Jerry Garcia and Bill Kreutzmann—who were each identified as band “associate[s]”—were arrested in a drug raid after a team of federal narcotics agents and New Orleans Police served a search warrant on two rooms at an unspecified French Quarter hotel on Jan. 31, 1970, according to the Times-Picayune in an article dated Feb. 1, 1970.
The band was on tour and had recently played at a venue called The Warehouse located at Felicity and Tchoupitoulas streets, which opened for business on the prior evening.
Assisted by federal agents, the raid was led by New Orleans Police Department Chief Clarence Giarusso, seizing various quantities of drugs including marijuana and LSD and netted 19 total arrests, including Grateful Dead roadie Larry Shirtliff, band manager John M. McIntire, band equipment man John P. Hager and Owsley Stanley, of Alexandria, Va., dubbed the “King of Acid,” according to the newspaper.
The raid was memorialized in the Grateful Dead song, “Truckin’,” which appeared on the band’s album American Beauty.
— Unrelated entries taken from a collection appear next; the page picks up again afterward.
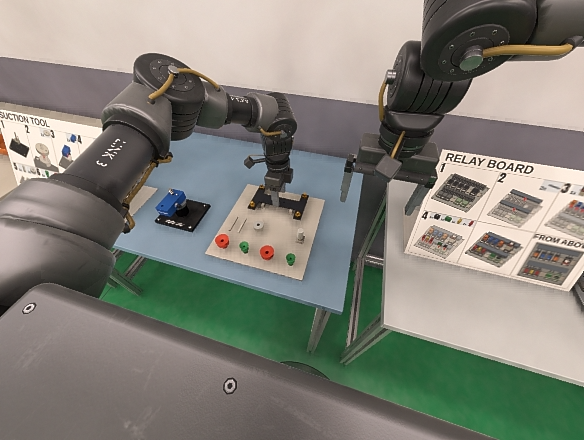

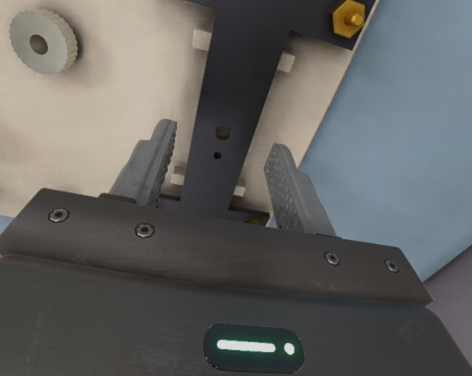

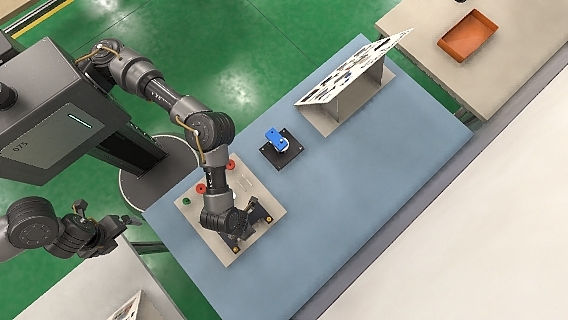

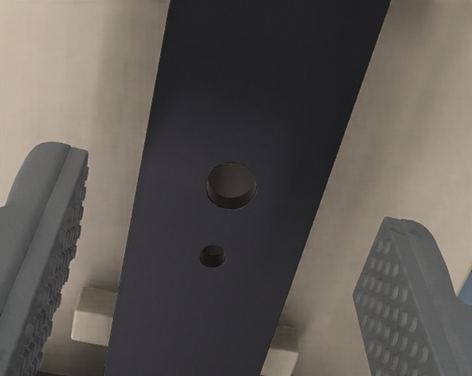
The song was recognized as a “national treasure” by the Library of Congress in 1997.
Lesh, Garcia, Weir, Hager, McIntire, and Shirtliff were each arrested on suspicion of possession of marijuana.
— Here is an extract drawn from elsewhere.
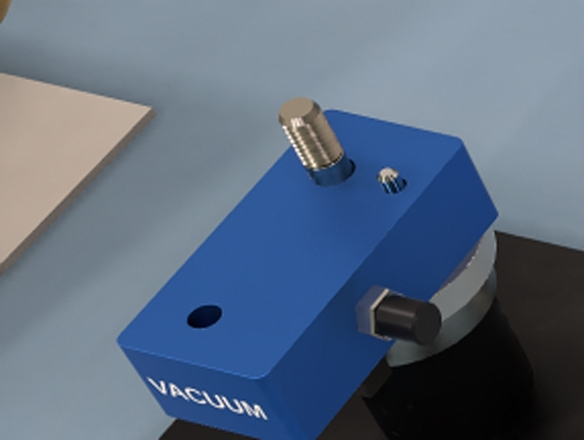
Shirtliff and McIntire were also each suspected of possessing barbiturates, while Weir was also suspected of amphetamine possession and Lesh was also booked on suspicion of possession of LSD.
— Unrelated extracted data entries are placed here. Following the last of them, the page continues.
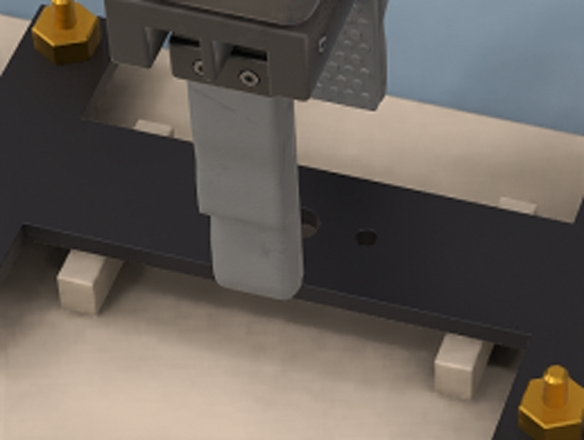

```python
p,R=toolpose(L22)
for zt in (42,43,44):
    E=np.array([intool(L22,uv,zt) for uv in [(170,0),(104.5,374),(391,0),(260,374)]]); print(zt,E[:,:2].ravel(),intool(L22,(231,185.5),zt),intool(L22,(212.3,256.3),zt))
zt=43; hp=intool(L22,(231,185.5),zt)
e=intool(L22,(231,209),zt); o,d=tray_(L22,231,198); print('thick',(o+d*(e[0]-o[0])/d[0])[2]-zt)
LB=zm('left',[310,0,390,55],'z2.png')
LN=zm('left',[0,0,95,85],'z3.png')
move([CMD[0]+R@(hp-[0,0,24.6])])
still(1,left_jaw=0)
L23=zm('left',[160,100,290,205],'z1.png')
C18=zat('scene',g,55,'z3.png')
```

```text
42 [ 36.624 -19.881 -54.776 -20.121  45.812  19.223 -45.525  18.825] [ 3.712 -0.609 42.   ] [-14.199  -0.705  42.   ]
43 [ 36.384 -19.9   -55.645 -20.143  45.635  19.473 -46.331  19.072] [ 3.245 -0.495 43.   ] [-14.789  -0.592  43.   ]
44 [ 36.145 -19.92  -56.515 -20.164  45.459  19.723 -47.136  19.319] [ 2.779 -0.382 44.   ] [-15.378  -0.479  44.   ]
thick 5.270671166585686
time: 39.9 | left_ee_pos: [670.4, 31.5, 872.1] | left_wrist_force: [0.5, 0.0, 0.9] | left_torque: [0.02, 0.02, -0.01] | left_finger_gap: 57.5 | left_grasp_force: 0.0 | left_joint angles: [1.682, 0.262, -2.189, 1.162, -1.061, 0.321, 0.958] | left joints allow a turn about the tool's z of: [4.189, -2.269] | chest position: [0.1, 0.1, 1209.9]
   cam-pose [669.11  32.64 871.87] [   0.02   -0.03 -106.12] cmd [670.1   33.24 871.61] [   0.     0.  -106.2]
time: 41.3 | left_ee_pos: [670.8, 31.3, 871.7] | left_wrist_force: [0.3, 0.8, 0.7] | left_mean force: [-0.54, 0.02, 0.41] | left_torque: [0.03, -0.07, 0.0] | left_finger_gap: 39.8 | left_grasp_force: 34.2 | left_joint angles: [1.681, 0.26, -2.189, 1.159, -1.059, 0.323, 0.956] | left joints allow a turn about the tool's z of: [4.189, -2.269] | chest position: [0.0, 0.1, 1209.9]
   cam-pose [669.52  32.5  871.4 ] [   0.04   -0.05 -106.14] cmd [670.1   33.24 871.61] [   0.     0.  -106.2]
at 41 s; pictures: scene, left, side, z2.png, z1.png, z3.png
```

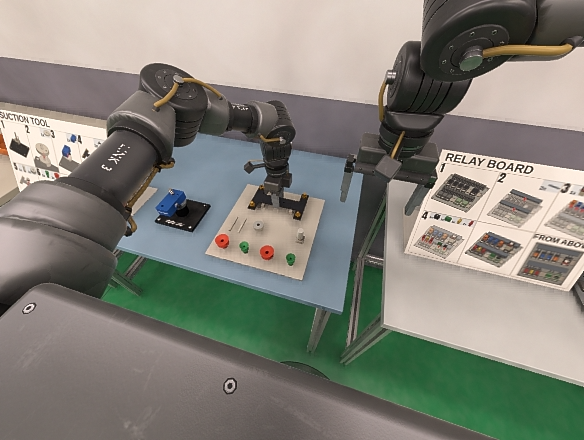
Several French Quarter residents were arrested in the raid, according to the Times-Picayune. They include:
Stephen T. Helms, 20, of 630 Dauphine St., suspected of possessing marijuana and barbiturates;
Nancy A. Weidenhaft, 23, of 630 Dauphine St., a saleslady at a French Quarter dress shop, suspected of possessing marijuana and dangerous non-narcotics;
Miss Elsie J. Landun, 20, of 630 Dauphine St., suspected of possessing marijauna a barbiturates.